Initial exchange listing standards, including governance. To remain listed after the de-SPAC transaction, the combined company will need to satisfy the quantitative and qualitative initial listing standards upon consummation of the business combination. The Corp Fin staff cautions that the private company SPAC target will need to “consider how it will maintain a listing throughout and after the merger. Any material risks associated with delisting, such as the likelihood of the commencement of delisting proceedings by an exchange or the failure to maintain a listing, could trigger disclosure requirements for the combined company.” Initial quantitative standards include the number of round lot holders, publicly held shares, market value of publicly held shares and share price. In particular, the Corp Fin staff points out that, if there were too many redemptions prior to the business combination, the SPAC may not have sufficient round lot holders to meet the listing requirement upon consummation of the business combination.
In addition, the exchanges impose a number of corporate governance qualitative standards, such as requirements for a majority of independent directors and independent board committees, and a code of conduct applicable to all directors, officers and employees. Will the private SPAC target have had adequate opportunity to prepare to meet these listing standards? “Advance planning,” the Corp Fin staff observes, “may be necessary to identify, elect, and on-board a newly-constituted independent board and audit committee, and for them to adequately oversee the preparation and audit of the company’s financial statements, books and records, and internal controls.” Potential non-compliance could be a risk factor, and failure to satisfy a listing standard could require 8-K disclosure.

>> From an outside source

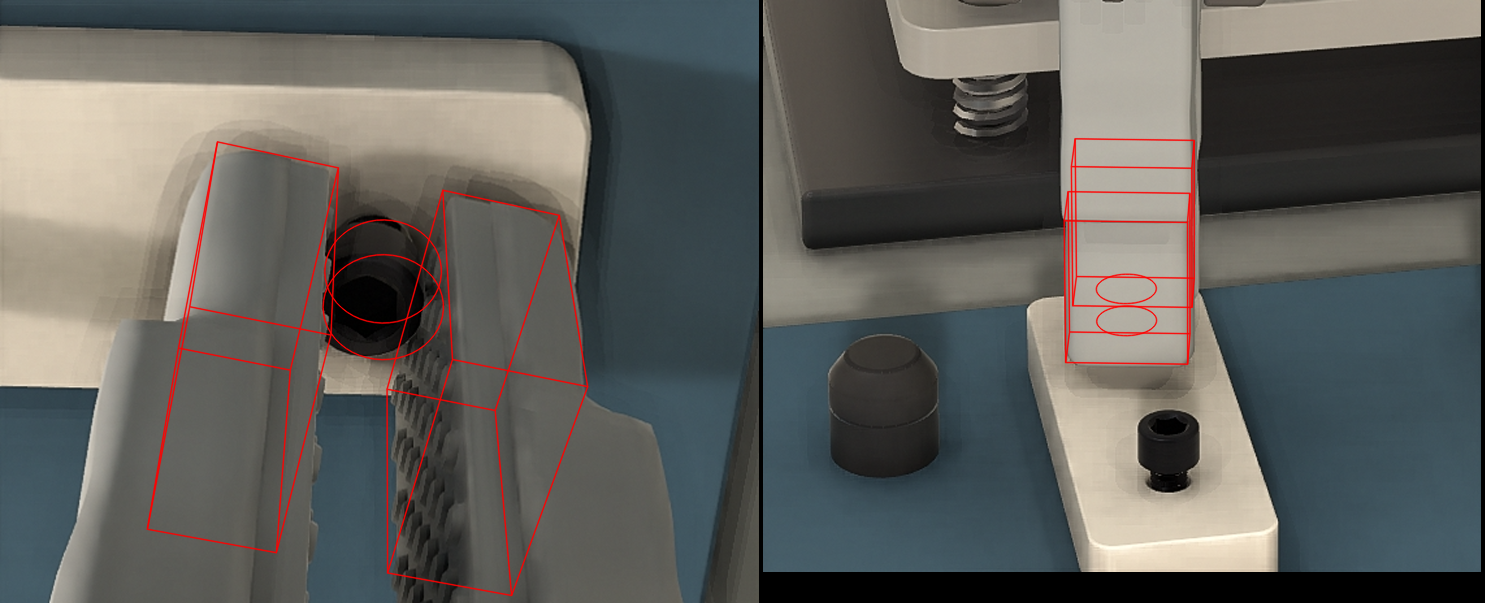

OCA emphasizes, in particular, the vital role of the audit committee in “auditor selection, a shared responsibility for compliance with auditor independence rules, and oversight of financial reporting, ICFR, and the external audit process.” Effective communications between the audit committee, auditor and management are important for proactive engagement, addressing audit issues and setting the appropriate “tone at the top.” An audit committee composed of directors with appropriate skills and background is “critical to the effectiveness of this dialogue.”
OCA statement regarding auditor considerations. The shift from independence determinations and an audit conducted under AICPA standards to independence determinations and an audit conducted under PCAOB standards may add additional time and complexity to the audit process. In addition, appropriate acceptance and continuance procedures “may require the audit firm to quickly make adjustments to its engagement team to ensure the team has the appropriate level of expertise and experience with SEC and PCAOB requirements.” In that context, auditor independence under the SEC’s rules. is particularly important. The OCA notes that independence questions have arisen related to partner rotation and prior involvement by the auditor in the target’s financials. The OCA advises that it is “important to understand that the general standard of independence applies to all periods included in a registration statement. Under the general standard, an auditor is not independent if, among other things, he or she would be in a position of auditing his or her own work or if he or she acts as management.” OCA advises that auditor independence and audit-related requirements “should be assessed early in the transaction, particularly since these considerations may result in a need to retain a new auditor or to perform additional audit procedures on prior period financial statements.”